Des Kaisers neue Kleider

Von Stefan Sasse

Im Märchen "Des Kaisers neue Kleider" verkauft ein findiger Geselle dem Kaiser die titelgebenden neuen Kleider, die in Wahrheit gar nicht existieren. Ab da läuft der Kaiser nackt herum. Da der Verkäufer erklärte, dass nur kluge Menschen die Kleider sehen könnten, tun natürlich alle so, als ob sie sie sehen könnten, bis ein Kind in seiner Unschuld alles aufdeckt. Wenn es für Angela Merkel schlecht und für Europa gut läuft, so könnten die Wahlen in Frankreich und Griechenland für ihre Austeritätspolitik genau diesen Effekt haben. Im Falle Frankreichs gibt es bereits erste Anzeichen dafür; sollte Griechenland sich dazugesellen, so dürfte ihr der Austeritätsladen um die Ohren fliegen. Das gesamte Paradigma der Austeritätspolitik, die Merkel Europa im Bündnis mit Sarkozy in den letzten drei Jahren aufzwang, beruht auf der Alternativlosigkeit dieser Politik. Sie ist unpopulär, tut weh und schadet der Wirtschaft.

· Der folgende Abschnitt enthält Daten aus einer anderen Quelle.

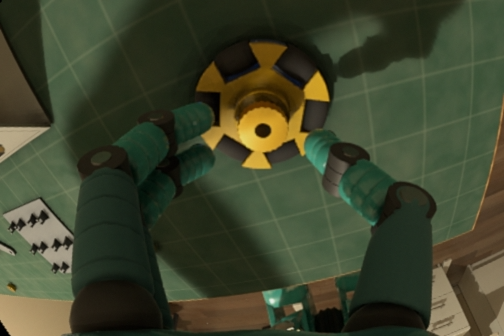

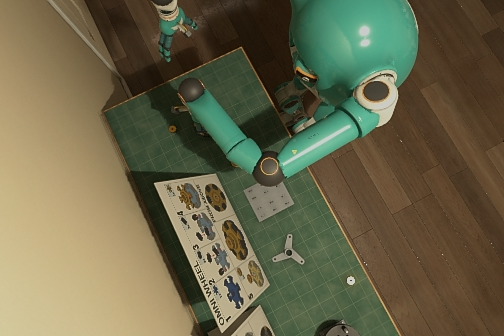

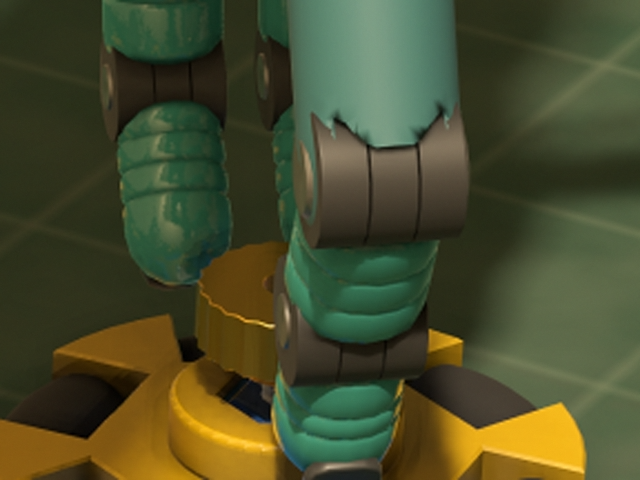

Einen solchen Kurs kann man nur fahren, wenn die Alternative hinreichend diskreditiert ist. Das gelang dank der Dominanz der entsprechenden Denkrichtung in der Ökonomie, in der Leitbilder wie die von Krugman so treffend verspottete "confidence fairy", also die Zuversichtlichkeits-Fee, die quasi auf magische Weise das Wachstum ankurbelt wenn "die Märkte" nur fest genug an die Inflationsbekämpfung der Zentralbank glauben, bislang relativ gut.

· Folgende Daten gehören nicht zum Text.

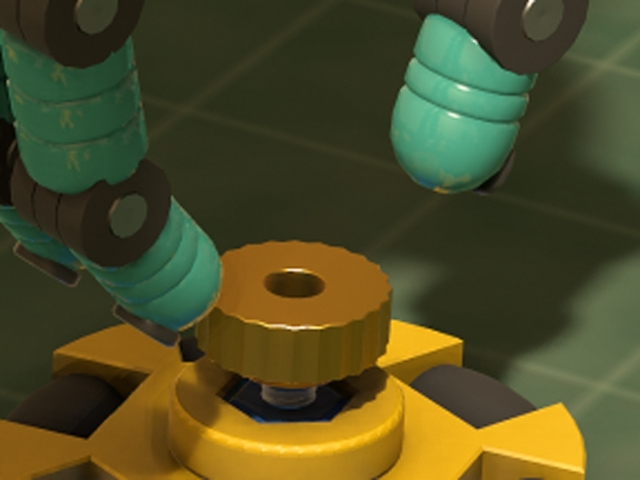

Nur, mit Ausnahme Deutschlands, das als fette Spinne im Netz bislang von den herbsten Auswirkungen der Austerität verschont blieb, sind die Bevölkerungen Europas mehrheitlich reichlich unzufrieden mit dieser Politik und glauben, ebenfalls im Gegensatz zu Deutschland, nicht an die Alternativlosigkeit. Oder sie sind verzweifelt genug, dass es ihnen mittlerweile egal ist. Merkels große europapolitische Koalition, die auf einem Bündnis der konservativen Staatschefs von Frankreich über die Niederlande nach Italien und Griechenland beruhte, ist auseinandergebrochen. In jedem Land, das seither gewählt hat, wurde die Regierung abgewählt. Erst zerbrach die Rechtskoalition in den Niederlanden, dann wählte Frankreich den Merkel-Gegner Hollande, der mit dieser Opposition dezidiert Wahlkampf betrieb, und nun haben die beiden vormals größten Parteien Griechenlands, die gemeinsam eine Art Notregierung zur Durchführung der drakonischen Maßnahmen betrieben hatten, nicht einmal mehr mit dem Gewinnerbonus eine gemeinsame Mehrheit (in Griechenland bekommt die stärkste Partei 50 Sitze extra, was in diesem Fall fast einer Verdopplung d

er gewonnen Mandate für die Konservativen entspricht, ohne dass dies ihnen helfen würde).
Das überraschende - der Neue-Kleider-Effekt sozusagen - ist die Reaktion "der Märkte". In düstersten Tönen war der Zusammenbruch vorausgesagt worden, wenn die auf die Austeritätspolitik eingeschworenen Regierungen ihre Mandate verlören. Bisher ist in den Niederlanden kein Chaos ausgebrochen. Die französischen Börsenkurse stiegen sogar leicht. Nun starrt alles gebannt auf Griechenland. Sollte sich die Situation von Hollandes Wahlsieg verstetigen und Frankreich keine negativen Effekte durch "die Märkte" erleiden, wenn es neben der Spar- auch eine Wachstumspolitik initiiert, so wird bereits ein Schleier von Merkels Politik gerissen. Sollte, was durchaus nicht unmöglich, ja nicht einmal unwahrscheinlich ist, die Anleihesituation für Frankreich sogar besser werden, so fällt ein enormer Eckstein aus Merkels Gebilde. Es hängt dann von der Europäisierung der Öffentlichkeiten in der EU ab, wie viel Bedeutung dem beigemessen wird; es könnte aber durchaus ein Dammbruch werden. Sollte sich dieses Spiel in Griechenland wiederholen, wo die zur Regierungsübernahme entschlossenen Parteien bereits ihre kategorische Ablehnung einer weiteren Durchführung der Sparpolitik bekundet haben, so stünde Merkel nackt da. Es bräuchte dann nur noch ein Kind, das mit dem Finger auf sie zeigt und es allen deutlich macht.